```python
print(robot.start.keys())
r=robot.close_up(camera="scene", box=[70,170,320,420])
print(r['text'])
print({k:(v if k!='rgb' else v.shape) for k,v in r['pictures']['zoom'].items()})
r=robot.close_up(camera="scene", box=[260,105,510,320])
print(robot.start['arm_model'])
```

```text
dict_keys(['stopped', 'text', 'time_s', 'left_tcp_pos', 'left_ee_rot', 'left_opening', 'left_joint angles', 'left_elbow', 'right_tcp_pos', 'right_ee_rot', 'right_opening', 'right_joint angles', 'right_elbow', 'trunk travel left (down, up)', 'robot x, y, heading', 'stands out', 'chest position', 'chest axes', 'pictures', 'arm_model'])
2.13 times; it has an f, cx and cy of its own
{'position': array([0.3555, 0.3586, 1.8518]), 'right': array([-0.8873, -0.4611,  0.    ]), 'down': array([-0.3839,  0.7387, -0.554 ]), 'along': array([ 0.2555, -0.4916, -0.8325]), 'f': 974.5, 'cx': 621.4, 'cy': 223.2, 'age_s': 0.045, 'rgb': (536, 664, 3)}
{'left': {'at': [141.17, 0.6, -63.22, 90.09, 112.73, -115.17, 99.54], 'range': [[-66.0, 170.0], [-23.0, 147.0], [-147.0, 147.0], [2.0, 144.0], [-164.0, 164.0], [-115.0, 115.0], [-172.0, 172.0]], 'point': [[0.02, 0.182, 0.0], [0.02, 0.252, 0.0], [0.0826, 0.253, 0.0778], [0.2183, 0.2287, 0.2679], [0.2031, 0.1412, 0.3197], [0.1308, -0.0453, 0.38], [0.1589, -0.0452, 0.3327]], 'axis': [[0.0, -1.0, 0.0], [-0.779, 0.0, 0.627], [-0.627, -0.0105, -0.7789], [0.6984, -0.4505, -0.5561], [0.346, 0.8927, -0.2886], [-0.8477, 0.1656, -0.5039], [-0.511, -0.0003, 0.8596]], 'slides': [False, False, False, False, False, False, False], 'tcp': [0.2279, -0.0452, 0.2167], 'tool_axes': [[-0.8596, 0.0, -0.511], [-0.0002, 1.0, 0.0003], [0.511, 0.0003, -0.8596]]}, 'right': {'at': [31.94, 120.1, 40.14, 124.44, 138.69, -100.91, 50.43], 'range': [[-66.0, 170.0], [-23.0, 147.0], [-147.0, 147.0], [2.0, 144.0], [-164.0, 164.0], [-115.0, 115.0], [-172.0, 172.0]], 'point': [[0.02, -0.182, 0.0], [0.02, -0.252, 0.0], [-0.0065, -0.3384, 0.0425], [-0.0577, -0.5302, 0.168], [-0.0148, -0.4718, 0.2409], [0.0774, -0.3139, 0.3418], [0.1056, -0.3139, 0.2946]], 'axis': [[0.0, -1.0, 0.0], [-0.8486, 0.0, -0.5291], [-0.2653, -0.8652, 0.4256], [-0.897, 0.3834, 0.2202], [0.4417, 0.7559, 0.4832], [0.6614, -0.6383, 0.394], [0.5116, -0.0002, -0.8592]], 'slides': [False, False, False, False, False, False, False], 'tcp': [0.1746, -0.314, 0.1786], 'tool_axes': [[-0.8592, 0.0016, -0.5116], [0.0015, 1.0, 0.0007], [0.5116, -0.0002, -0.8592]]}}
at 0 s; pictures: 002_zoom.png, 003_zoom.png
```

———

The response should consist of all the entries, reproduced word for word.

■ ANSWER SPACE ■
```python
print(robot.start.keys())
r=robot.close_up(camera="scene", box=[70,170,320,420])
print(r['text'])
print({k:(v if k!='rgb' else v.shape) for k,v in r['pictures']['zoom'].items()})
r=robot.close_up(camera="scene", box=[260,105,510,320])
print(robot.start['arm_model'])
```

```text
dict_keys(['stopped', 'text', 'time_s', 'left_tcp_pos', 'left_ee_rot', 'left_opening', 'left_joint angles', 'left_elbow', 'right_tcp_pos', 'right_ee_rot', 'right_opening', 'right_joint angles', 'right_elbow', 'trunk travel left (down, up)', 'robot x, y, heading', 'stands out', 'chest position', 'chest axes', 'pictures', 'arm_model'])
2.13 times; it has an f, cx and cy of its own
{'position': array([0.3555, 0.3586, 1.8518]), 'right': array([-0.8873, -0.4611,  0.    ]), 'down': array([-0.3839,  0.7387, -0.554 ]), 'along': array([ 0.2555, -0.4916, -0.8325]), 'f': 974.5, 'cx': 621.4, 'cy': 223.2, 'age_s': 0.045, 'rgb': (536, 664, 3)}
{'left': {'at': [141.17, 0.6, -63.22, 90.09, 112.73, -115.17, 99.54], 'range': [[-66.0, 170.0], [-23.0, 147.0], [-147.0, 147.0], [2.0, 144.0], [-164.0, 164.0], [-115.0, 115.0], [-172.0, 172.0]], 'point': [[0.02, 0.182, 0.0], [0.02, 0.252, 0.0], [0.0826, 0.253, 0.0778], [0.2183, 0.2287, 0.2679], [0.2031, 0.1412, 0.3197], [0.1308, -0.0453, 0.38], [0.1589, -0.0452, 0.3327]], 'axis': [[0.0, -1.0, 0.0], [-0.779, 0.0, 0.627], [-0.627, -0.0105, -0.7789], [0.6984, -0.4505, -0.5561], [0.346, 0.8927, -0.2886], [-0.8477, 0.1656, -0.5039], [-0.511, -0.0003, 0.8596]], 'slides': [False, False, False, False, False, False, False], 'tcp': [0.2279, -0.0452, 0.2167], 'tool_axes': [[-0.8596, 0.0, -0.511], [-0.0002, 1.0, 0.0003], [0.511, 0.0003, -0.8596]]}, 'right': {'at': [31.94, 120.1, 40.14, 124.44, 138.69, -100.91, 50.43], 'range': [[-66.0, 170.0], [-23.0, 147.0], [-147.0, 147.0], [2.0, 144.0], [-164.0, 164.0], [-115.0, 115.0], [-172.0, 172.0]], 'point': [[0.02, -0.182, 0.0], [0.02, -0.252, 0.0], [-0.0065, -0.3384, 0.0425], [-0.0577, -0.5302, 0.168], [-0.0148, -0.4718, 0.2409], [0.0774, -0.3139, 0.3418], [0.1056, -0.3139, 0.2946]], 'axis': [[0.0, -1.0, 0.0], [-0.8486, 0.0, -0.5291], [-0.2653, -0.8652, 0.4256], [-0.897, 0.3834, 0.2202], [0.4417, 0.7559, 0.4832], [0.6614, -0.6383, 0.394], [0.5116, -0.0002, -0.8592]], 'slides': [False, False, False, False, False, False, False], 'tcp': [0.1746, -0.314, 0.1786], 'tool_axes': [[-0.8592, 0.0016, -0.5116], [0.0015, 1.0, 0.0007], [0.5116, -0.0002, -0.8592]]}}
at 0 s; pictures: 002_zoom.png, 003_zoom.png
```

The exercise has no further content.